Il vecchio sorrise nervoso:
“Mi scusi lei, sono di fretta e non guardo dove vado. Sono veramente desolato.”
Raccolsero le cose del vecchio
e poi Garad esclamò: “Bene, arrivederci…”
Si incamminò, ma il
vecchio lo fermò: “Aspetti, ha dimenticato questo.” Gli disse porgendogli
un dischetto.
“Si sbaglia, non è
mio…” Rispose Garad.
“Invece è proprio suo”
ripeté il vecchio con voce penetrante.
Garad lo prese, in caso poteva
rivenderlo, se ne avesse avuto bisogno. Il vecchio balzò in piedi
e se ne andò di corsa. Il giovane riprese il suo cammino pensando
al da farsi: era senza soldi e aveva bisogno di un posto dove dormire.

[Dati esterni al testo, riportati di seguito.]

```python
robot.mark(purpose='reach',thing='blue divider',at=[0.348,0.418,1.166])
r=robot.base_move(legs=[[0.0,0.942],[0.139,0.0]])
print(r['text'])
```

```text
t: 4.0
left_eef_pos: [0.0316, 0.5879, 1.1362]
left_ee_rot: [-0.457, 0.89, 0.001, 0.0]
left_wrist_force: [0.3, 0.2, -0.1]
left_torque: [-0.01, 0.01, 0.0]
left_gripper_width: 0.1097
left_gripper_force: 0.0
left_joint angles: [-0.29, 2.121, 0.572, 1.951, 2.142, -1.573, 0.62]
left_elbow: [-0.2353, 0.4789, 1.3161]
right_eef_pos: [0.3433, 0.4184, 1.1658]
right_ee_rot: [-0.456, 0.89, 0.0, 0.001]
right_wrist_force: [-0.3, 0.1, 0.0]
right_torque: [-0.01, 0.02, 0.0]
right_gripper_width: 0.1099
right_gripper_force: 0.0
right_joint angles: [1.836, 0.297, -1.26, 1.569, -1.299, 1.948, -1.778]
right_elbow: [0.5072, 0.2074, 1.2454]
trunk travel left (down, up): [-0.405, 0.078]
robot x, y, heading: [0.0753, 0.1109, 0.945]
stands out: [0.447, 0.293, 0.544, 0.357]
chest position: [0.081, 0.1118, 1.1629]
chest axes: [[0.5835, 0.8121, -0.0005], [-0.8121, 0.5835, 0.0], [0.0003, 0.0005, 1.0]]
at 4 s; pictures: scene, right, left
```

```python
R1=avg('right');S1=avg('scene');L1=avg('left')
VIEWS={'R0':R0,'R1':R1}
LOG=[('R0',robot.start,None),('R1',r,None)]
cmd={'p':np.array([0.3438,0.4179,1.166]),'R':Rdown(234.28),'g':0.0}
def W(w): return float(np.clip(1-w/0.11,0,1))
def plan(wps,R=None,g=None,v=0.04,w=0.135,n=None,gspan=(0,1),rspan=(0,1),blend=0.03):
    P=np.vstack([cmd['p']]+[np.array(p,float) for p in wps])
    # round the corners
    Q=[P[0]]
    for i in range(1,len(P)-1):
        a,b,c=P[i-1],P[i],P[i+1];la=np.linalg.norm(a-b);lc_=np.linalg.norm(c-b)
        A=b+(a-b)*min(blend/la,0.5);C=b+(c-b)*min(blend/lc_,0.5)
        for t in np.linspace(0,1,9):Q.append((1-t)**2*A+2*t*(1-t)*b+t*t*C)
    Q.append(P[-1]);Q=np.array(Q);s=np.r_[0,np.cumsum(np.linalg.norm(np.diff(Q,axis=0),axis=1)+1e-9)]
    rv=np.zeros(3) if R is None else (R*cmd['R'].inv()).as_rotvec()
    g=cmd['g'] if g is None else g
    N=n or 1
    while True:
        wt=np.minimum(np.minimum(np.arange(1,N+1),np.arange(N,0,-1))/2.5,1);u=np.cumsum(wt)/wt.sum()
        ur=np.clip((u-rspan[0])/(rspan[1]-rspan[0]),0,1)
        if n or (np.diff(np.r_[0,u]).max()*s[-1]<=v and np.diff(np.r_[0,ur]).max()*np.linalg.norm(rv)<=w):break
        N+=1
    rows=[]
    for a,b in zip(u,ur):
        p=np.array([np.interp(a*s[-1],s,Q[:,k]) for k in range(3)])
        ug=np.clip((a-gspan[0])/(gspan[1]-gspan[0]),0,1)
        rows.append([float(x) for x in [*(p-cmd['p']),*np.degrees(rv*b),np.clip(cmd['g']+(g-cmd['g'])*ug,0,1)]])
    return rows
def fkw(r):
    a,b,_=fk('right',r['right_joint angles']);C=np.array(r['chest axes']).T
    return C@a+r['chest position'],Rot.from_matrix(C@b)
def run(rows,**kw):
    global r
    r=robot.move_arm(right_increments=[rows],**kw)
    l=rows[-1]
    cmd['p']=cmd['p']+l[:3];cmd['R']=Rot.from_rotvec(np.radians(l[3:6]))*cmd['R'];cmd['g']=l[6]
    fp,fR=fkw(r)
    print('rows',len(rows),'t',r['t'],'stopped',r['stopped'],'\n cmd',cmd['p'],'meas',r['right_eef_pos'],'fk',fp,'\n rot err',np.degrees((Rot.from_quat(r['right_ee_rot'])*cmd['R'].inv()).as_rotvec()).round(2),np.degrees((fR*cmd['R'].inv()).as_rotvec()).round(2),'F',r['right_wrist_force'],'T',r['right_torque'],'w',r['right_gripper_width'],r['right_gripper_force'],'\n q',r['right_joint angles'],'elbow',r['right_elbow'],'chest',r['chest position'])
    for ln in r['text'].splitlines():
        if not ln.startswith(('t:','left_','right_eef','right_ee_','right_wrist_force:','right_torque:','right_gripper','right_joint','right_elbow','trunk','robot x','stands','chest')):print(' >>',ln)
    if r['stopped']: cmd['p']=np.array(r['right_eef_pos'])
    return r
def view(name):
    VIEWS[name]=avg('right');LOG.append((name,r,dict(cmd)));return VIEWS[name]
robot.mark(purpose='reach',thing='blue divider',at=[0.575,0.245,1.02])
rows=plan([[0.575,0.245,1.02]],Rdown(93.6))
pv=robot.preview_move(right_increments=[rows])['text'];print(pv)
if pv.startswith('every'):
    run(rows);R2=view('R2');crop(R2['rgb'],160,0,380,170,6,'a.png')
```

Improvvisamente la folla cominciò a diradarsi e a spostarsi dal
suo cammino. Lui si voltò e si trovò davanti ad un gruppo
di cinque Guardie Imperiali. Tutte e cinque avevano i loro fucili puntati
su di lui. Alzò le mani ed esclamò: “Ehi, ci deve essere
un errore!”
Una delle cinque Guardie si
avvicinò lentamente a lui e lo colpì con il calcio dell’arma
al mento, mandandolo lungo disteso a terra. Poi gli fu sopra, poggiandogli
un ginocchio sul petto, lo frugò un poco, gettò via la sua
arma e poi sollevò trionfalmente una cosa:
“Ho trovato il Data Disk!
È lui!”
Garad sgranò gli occhi
e cercò di dire qualcosa, ma un secondo colpo lo raggiunse alla
bocca dello stomaco:
“Sei in arresto, lurido feccioso.
L’imputazione è di crimine contro l’Impero!”
Garad gemette, mentre gli
Imperiali lo sollevavano. Sarebbe stata una giornata dura.